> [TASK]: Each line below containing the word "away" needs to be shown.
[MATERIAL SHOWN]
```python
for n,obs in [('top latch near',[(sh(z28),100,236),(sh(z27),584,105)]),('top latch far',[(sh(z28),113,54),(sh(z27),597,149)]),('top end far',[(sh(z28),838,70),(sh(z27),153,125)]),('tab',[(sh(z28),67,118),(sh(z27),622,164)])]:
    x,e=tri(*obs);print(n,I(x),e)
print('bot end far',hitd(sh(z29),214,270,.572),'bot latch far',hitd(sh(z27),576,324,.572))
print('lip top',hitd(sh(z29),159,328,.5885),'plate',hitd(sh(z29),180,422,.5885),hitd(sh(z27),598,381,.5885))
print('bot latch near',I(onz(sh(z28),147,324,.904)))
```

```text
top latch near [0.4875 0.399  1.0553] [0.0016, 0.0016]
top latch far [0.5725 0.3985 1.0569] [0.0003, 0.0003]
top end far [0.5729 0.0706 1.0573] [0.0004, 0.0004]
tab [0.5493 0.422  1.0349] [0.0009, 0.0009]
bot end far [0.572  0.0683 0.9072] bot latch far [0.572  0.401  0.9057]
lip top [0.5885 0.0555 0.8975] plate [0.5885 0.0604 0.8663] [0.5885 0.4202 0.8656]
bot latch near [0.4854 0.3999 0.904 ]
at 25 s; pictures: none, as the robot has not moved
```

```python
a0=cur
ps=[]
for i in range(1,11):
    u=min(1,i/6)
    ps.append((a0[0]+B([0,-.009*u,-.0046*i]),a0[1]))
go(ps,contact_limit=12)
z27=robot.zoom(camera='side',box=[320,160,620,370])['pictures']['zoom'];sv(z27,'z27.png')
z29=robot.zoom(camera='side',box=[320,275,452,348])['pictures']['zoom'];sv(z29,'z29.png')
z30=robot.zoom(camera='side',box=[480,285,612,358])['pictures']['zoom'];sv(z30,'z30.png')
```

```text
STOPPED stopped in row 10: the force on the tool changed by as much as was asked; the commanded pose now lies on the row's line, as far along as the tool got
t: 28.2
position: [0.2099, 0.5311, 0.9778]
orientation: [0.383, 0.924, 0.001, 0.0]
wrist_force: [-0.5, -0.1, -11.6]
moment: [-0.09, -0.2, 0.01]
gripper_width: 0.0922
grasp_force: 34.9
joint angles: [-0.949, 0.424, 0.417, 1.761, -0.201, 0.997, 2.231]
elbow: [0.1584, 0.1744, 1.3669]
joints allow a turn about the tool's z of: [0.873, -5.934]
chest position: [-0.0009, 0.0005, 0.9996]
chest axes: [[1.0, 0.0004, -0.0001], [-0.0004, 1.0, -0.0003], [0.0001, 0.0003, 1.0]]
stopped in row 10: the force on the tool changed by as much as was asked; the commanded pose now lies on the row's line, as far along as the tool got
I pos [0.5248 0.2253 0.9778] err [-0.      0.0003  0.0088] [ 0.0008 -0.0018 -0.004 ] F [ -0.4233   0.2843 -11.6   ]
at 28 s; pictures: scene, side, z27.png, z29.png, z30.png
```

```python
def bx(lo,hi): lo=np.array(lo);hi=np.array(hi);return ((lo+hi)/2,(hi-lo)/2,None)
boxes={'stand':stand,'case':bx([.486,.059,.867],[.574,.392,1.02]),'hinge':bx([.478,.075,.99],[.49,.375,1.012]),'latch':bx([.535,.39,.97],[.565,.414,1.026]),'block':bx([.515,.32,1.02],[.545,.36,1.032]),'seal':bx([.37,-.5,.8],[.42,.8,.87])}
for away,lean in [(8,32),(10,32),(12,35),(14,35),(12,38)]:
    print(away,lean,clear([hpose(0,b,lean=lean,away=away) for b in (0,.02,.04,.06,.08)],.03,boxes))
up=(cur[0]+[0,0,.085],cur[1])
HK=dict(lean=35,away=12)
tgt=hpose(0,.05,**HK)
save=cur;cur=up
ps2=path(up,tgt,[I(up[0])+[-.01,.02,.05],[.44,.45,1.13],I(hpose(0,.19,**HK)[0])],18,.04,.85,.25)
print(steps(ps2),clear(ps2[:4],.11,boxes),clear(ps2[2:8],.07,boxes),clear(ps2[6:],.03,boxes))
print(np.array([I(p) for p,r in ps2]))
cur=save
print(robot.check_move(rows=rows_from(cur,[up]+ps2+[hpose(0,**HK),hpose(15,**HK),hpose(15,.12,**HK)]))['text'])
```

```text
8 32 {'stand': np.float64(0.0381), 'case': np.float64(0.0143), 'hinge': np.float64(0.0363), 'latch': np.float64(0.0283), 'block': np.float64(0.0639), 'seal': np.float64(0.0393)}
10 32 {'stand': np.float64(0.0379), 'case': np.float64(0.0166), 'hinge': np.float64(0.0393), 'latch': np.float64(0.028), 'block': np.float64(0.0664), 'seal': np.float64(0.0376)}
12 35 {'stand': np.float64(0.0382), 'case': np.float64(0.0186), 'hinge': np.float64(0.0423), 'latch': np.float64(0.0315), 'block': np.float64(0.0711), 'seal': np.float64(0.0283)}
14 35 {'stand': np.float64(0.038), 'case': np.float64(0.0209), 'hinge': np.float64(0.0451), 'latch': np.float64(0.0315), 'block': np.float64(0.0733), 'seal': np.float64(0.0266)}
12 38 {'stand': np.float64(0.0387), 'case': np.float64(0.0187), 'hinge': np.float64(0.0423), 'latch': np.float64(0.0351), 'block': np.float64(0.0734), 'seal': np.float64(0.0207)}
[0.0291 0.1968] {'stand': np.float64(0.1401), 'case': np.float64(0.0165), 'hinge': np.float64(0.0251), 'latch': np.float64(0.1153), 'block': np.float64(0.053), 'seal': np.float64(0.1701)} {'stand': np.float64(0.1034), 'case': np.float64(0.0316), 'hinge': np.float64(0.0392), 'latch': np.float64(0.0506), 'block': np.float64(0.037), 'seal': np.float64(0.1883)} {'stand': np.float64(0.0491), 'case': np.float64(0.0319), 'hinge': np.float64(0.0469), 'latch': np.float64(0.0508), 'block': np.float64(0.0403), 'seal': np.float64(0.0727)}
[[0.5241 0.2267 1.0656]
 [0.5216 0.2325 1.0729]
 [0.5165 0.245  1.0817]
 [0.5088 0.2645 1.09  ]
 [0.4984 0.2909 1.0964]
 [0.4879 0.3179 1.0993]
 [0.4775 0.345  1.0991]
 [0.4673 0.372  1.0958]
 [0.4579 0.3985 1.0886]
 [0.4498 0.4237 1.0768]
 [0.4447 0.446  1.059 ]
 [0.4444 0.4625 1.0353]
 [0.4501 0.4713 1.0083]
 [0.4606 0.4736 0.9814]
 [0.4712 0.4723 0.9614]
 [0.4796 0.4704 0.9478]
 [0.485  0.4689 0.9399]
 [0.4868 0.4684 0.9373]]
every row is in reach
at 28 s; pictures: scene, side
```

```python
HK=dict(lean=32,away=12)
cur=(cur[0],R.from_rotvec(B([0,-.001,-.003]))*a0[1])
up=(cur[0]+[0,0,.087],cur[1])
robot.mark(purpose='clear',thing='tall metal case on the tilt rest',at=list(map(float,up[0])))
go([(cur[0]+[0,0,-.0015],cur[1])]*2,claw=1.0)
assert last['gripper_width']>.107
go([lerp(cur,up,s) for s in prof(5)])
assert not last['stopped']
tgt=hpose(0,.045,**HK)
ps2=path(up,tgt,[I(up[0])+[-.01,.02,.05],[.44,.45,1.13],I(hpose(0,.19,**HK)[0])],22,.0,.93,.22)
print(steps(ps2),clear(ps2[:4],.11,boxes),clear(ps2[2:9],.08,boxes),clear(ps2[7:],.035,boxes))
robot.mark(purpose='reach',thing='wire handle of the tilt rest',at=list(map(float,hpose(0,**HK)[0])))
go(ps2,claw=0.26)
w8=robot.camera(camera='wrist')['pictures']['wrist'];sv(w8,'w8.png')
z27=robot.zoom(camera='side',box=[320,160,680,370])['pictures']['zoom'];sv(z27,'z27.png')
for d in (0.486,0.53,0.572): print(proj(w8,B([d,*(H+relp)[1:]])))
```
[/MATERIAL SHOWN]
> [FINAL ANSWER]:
for away,lean in [(8,32),(10,32),(12,35),(14,35),(12,38)]:
    print(away,lean,clear([hpose(0,b,lean=lean,away=away) for b in (0,.02,.04,.06,.08)],.03,boxes))
HK=dict(lean=35,away=12)
HK=dict(lean=32,away=12)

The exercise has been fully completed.